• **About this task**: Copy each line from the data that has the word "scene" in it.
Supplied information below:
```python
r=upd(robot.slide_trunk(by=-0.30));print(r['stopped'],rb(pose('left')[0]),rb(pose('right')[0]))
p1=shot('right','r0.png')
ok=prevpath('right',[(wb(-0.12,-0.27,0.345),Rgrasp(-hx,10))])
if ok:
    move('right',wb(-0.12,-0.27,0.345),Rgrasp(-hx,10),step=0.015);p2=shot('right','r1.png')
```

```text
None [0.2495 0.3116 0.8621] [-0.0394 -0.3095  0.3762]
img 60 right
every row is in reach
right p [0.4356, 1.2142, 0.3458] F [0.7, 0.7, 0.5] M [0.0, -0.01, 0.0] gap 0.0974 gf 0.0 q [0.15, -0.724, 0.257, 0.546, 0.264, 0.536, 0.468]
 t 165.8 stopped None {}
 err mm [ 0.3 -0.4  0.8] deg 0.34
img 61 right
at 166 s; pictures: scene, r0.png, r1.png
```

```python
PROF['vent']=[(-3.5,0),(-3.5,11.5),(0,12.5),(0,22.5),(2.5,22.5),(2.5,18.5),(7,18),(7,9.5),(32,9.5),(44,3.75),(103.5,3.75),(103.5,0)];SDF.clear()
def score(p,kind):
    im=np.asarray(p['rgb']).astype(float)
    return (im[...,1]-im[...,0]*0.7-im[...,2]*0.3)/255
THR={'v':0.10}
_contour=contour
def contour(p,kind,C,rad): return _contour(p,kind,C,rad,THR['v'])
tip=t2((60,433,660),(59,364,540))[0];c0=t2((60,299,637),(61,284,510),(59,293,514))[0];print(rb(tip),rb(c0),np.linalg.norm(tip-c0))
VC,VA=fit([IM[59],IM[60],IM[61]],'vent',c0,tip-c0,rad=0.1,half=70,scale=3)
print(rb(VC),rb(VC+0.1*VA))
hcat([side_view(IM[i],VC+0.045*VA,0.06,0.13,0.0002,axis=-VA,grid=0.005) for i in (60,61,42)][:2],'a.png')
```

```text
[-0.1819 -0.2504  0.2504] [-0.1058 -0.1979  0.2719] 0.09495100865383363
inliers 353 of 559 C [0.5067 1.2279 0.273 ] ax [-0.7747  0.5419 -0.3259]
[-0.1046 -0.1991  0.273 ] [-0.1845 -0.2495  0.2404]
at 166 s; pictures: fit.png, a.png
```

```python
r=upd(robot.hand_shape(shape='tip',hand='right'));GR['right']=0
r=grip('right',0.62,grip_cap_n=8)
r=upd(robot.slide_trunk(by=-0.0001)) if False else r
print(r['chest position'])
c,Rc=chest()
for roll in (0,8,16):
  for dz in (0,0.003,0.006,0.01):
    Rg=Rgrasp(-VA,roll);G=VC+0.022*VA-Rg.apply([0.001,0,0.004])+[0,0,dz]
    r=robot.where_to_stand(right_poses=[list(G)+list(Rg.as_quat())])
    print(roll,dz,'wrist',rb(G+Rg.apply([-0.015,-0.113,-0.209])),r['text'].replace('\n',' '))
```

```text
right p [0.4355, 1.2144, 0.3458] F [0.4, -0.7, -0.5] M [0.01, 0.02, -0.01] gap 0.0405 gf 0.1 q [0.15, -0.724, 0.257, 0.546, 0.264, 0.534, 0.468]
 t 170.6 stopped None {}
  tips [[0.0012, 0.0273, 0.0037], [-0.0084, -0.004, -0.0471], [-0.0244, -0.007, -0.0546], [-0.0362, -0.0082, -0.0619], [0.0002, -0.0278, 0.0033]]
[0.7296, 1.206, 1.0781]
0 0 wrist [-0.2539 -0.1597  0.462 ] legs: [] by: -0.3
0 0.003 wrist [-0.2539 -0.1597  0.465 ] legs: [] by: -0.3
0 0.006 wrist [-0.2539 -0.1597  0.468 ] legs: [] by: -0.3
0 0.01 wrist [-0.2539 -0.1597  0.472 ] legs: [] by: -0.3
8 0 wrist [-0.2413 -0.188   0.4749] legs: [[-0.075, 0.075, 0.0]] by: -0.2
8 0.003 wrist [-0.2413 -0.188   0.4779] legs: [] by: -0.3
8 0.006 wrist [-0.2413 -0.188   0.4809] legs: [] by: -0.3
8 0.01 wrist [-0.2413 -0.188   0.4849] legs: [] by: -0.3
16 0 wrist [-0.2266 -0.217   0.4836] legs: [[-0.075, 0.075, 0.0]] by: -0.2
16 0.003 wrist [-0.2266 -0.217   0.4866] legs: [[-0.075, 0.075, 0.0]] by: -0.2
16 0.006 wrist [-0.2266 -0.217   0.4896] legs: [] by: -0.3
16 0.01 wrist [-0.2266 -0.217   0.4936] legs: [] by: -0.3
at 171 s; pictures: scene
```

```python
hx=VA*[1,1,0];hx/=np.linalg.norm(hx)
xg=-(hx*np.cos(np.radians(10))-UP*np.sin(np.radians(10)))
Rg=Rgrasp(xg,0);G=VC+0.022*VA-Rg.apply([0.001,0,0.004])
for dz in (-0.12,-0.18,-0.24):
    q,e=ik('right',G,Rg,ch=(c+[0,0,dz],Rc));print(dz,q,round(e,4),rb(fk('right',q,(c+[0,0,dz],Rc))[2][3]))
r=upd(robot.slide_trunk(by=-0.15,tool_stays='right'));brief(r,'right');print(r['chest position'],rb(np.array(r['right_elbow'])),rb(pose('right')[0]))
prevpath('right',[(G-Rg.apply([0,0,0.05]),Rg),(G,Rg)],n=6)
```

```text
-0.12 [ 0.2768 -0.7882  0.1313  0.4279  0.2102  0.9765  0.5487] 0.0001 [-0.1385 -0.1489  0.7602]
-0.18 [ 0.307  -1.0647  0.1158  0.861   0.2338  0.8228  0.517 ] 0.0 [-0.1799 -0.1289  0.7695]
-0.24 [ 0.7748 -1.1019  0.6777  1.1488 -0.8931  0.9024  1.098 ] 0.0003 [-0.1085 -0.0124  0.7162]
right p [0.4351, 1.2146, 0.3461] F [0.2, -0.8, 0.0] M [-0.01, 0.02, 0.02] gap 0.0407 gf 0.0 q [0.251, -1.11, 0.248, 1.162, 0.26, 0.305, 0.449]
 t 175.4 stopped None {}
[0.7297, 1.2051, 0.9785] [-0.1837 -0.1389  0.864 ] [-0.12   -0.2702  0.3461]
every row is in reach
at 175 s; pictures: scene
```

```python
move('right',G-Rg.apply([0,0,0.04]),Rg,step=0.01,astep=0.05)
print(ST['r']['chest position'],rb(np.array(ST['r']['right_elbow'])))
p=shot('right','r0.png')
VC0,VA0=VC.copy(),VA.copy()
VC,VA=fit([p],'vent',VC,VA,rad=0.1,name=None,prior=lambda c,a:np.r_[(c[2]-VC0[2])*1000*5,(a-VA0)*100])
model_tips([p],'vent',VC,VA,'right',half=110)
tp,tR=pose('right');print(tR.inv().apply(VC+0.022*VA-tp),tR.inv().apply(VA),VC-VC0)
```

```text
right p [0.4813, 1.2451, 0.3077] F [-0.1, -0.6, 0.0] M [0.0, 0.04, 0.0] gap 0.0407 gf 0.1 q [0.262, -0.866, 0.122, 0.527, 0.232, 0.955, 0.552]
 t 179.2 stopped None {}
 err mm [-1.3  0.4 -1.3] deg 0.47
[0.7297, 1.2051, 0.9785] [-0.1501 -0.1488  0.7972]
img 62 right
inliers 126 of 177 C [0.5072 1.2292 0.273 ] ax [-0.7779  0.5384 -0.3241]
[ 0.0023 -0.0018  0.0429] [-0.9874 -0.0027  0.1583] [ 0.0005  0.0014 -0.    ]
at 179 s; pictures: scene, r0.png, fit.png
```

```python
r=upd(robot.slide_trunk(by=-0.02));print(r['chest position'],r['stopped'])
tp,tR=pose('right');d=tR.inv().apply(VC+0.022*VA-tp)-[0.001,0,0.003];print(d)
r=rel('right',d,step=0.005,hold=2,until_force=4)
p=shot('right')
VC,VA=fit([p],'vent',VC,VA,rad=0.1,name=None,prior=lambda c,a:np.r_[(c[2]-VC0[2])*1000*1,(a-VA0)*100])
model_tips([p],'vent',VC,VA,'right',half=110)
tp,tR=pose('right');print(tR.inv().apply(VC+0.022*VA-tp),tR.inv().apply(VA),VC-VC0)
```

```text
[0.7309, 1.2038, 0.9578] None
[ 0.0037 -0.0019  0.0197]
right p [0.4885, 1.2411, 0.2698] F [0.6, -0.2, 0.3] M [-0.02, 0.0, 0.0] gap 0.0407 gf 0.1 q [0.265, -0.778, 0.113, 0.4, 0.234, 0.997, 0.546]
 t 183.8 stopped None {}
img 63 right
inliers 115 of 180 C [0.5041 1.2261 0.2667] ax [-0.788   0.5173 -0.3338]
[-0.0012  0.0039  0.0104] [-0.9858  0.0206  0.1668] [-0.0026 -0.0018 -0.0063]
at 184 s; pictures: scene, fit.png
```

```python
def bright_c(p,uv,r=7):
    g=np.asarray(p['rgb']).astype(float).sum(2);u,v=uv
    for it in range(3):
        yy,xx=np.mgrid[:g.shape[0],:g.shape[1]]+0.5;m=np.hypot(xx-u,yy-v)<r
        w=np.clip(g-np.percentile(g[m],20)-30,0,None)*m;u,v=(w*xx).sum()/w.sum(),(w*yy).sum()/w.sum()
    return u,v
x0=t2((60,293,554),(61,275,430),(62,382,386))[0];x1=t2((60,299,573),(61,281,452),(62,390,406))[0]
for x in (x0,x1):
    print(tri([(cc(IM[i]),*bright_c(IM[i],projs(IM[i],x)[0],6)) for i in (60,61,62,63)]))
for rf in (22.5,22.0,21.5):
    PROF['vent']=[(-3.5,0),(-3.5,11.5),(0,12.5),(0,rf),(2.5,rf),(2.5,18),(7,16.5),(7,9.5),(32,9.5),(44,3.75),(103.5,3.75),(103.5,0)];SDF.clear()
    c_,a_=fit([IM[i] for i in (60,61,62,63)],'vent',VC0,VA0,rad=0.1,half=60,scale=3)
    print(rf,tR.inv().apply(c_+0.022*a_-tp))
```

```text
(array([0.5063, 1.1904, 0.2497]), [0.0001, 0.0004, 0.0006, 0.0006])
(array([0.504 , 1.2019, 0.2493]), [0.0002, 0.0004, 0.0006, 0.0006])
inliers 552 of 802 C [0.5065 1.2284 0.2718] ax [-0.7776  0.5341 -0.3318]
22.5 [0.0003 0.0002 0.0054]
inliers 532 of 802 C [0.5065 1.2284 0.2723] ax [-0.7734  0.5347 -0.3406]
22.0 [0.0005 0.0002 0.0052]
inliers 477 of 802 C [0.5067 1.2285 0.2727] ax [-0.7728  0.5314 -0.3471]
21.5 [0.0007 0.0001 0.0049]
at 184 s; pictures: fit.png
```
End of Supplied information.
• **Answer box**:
at 166 s; pictures: scene, r0.png, r1.png
at 171 s; pictures: scene
at 175 s; pictures: scene
at 179 s; pictures: scene, r0.png, fit.png
at 184 s; pictures: scene, fit.png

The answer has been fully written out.